6: Andar de ferry em direção a Staten Island, que nos permite, ao longo da viagem que dura cerca de meia hora, apreciar não apenas a paisagem sobre Manhattan mas também a pequena Estátua da Liberdade. É uma forma de conseguir vê-la, não realmente perto, mas suficientemente perto para tirarmos uma conclusão. Da primeira vez que estive em Nova Iorque ainda paguei para ir até à base da estátua, na Liberty Island, mas não considero que valha o investimento. Os ferrys estão sempre a circular, de 30 em 30 minutos, e apesar da afluência de gente que quase faz vacilar a mais paciente das alminhas, há espaço para todos. Tivemos outra vez sorte, ou audácia, e vimos um pôr-do-sol magnífico. 

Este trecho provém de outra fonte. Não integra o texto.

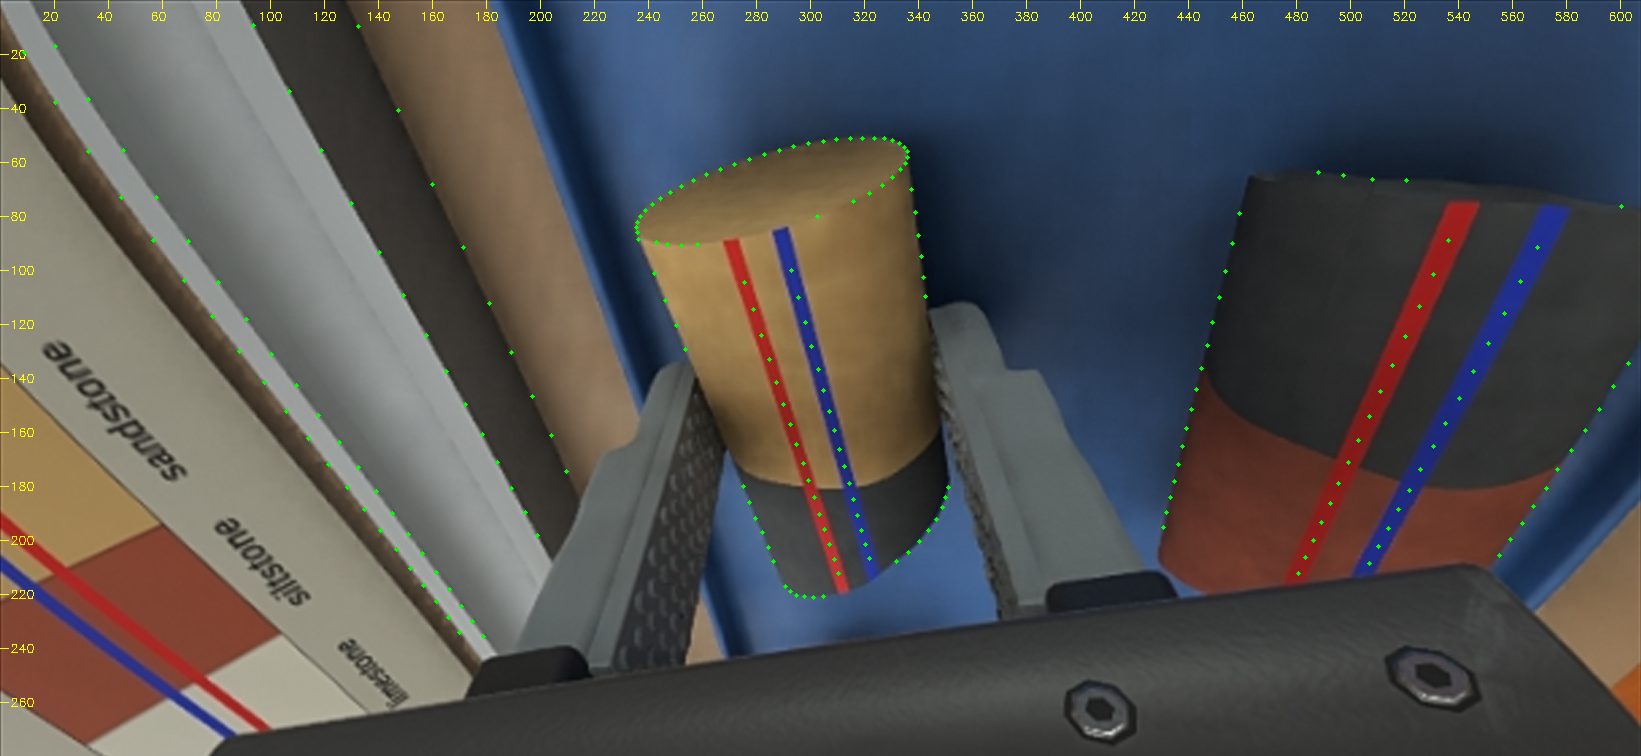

7: Ver as luzes de Natal e todos os mercadinhos que se vão montando na rua. Há recantos liiiiiindos, cheios de luz que nos aquece o coração mesmo com aquele vento e frio cortantes. Apesar de ainda ter sido em Novembro conseguimos ver o Rockefeller Center a preparar-se para a época natalícia, e algumas lojas a rigor. Um dos sítios por onde passámos e nos apaixonámos foi o Bryant Park - tinha uma feira de Natal amorosa cheia de barraquinhas e uma pista de gelo enorme. Um ambiente caloroso. Foi precisamente aqui que descobrimos um café, onde namorámos os nossos cafés quentes e muffins. 

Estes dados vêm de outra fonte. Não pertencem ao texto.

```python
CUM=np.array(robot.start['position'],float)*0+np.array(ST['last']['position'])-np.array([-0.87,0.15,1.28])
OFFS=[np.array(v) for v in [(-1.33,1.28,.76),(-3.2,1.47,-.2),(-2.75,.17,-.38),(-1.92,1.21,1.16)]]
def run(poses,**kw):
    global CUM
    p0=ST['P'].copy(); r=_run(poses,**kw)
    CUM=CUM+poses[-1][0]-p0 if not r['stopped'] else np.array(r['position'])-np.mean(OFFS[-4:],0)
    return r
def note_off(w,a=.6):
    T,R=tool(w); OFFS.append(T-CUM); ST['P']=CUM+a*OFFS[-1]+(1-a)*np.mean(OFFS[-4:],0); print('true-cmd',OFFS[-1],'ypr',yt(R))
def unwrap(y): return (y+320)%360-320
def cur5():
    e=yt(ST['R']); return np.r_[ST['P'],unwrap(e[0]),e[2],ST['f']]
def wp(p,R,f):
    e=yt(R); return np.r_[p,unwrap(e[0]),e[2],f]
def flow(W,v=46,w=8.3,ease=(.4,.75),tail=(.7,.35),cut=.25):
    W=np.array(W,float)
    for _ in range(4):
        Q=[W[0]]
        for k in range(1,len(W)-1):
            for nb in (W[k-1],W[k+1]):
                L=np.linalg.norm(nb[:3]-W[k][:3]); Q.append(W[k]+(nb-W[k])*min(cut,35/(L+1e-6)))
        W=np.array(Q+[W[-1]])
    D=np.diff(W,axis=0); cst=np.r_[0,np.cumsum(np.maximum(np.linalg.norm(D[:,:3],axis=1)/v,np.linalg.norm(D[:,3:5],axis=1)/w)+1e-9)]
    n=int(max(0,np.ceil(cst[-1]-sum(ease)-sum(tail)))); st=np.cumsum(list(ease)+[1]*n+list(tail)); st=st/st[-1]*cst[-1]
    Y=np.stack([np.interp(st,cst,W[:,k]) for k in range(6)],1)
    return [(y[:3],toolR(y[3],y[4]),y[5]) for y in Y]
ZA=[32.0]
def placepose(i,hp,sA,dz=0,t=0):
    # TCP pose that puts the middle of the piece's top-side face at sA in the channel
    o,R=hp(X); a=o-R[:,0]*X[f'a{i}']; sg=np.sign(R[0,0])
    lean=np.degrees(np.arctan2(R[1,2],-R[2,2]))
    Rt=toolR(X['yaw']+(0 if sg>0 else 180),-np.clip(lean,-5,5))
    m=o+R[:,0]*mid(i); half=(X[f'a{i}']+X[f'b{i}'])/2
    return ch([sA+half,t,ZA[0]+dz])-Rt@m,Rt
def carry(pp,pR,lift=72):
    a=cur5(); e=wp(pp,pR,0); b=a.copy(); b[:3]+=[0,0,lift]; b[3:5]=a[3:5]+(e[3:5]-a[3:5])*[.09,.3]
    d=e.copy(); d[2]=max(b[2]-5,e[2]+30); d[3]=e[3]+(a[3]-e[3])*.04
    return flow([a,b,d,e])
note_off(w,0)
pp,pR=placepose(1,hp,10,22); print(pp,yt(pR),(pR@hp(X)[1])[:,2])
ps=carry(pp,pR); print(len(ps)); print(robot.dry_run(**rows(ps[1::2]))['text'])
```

8: Memorial do 11 de Setembro. Não tenho grandes partilhas a fazer acerca deste local. É arrepiante, toma proporções gigantes e parece que o tempo é estático... um silêncio ensurdecedor. Mas com uma beleza estupenda também. Um facto interessante e que desconhecia, há uma árvore sobrevivente - distingue-se de todas as outras porque mantém a cor verde, enquanto que as restantes já se desfolham para o outono. 


9: Little Italy e China Town. Passagem obrigatória. Uma visita que se faz perfeitamente bem numa manhã, sem grandes pressas e para poder observar duas culturas tão distintas mas que se fundem a cada esquina. Aqui vão ser interpelados muitas vezes para comprar marcas falsificadas. Fora isso, parece que aterraram na China ali numa questão de segundos. Seja pelo cheiro, pela comida, pela forma de vida que tão pacificamente levam estes chinesinhos. 

10: Igrejas. Há várias, escondidas no meio de arranha-céus, mas que merecem mesmo ser visitadas. Nós visitámos a St. Paul Chapel e St Patrick Cathedral. A primeira está mesmo junto ao Memorial do 11 de Setembro. E teve um papel importante durante o período de recuperação da cidade. 


Há ainda uma lista interminável de coisas interessantes para se fazer aqui. Um monte delas, que nos tomariam com certeza mais uma semana. Mas ficam algumas dicas, para poderem aproveitar o melhor que Nova Iorque tem para oferecer. 
Aquilo que vale sempre a pena, são os Outlets que oferecem grandes descontos em algumas marcas. Nós fomos a Woodburry Common, pagámos 35 doláres pela viagem de ida e volta e foi aí que nos perdemos.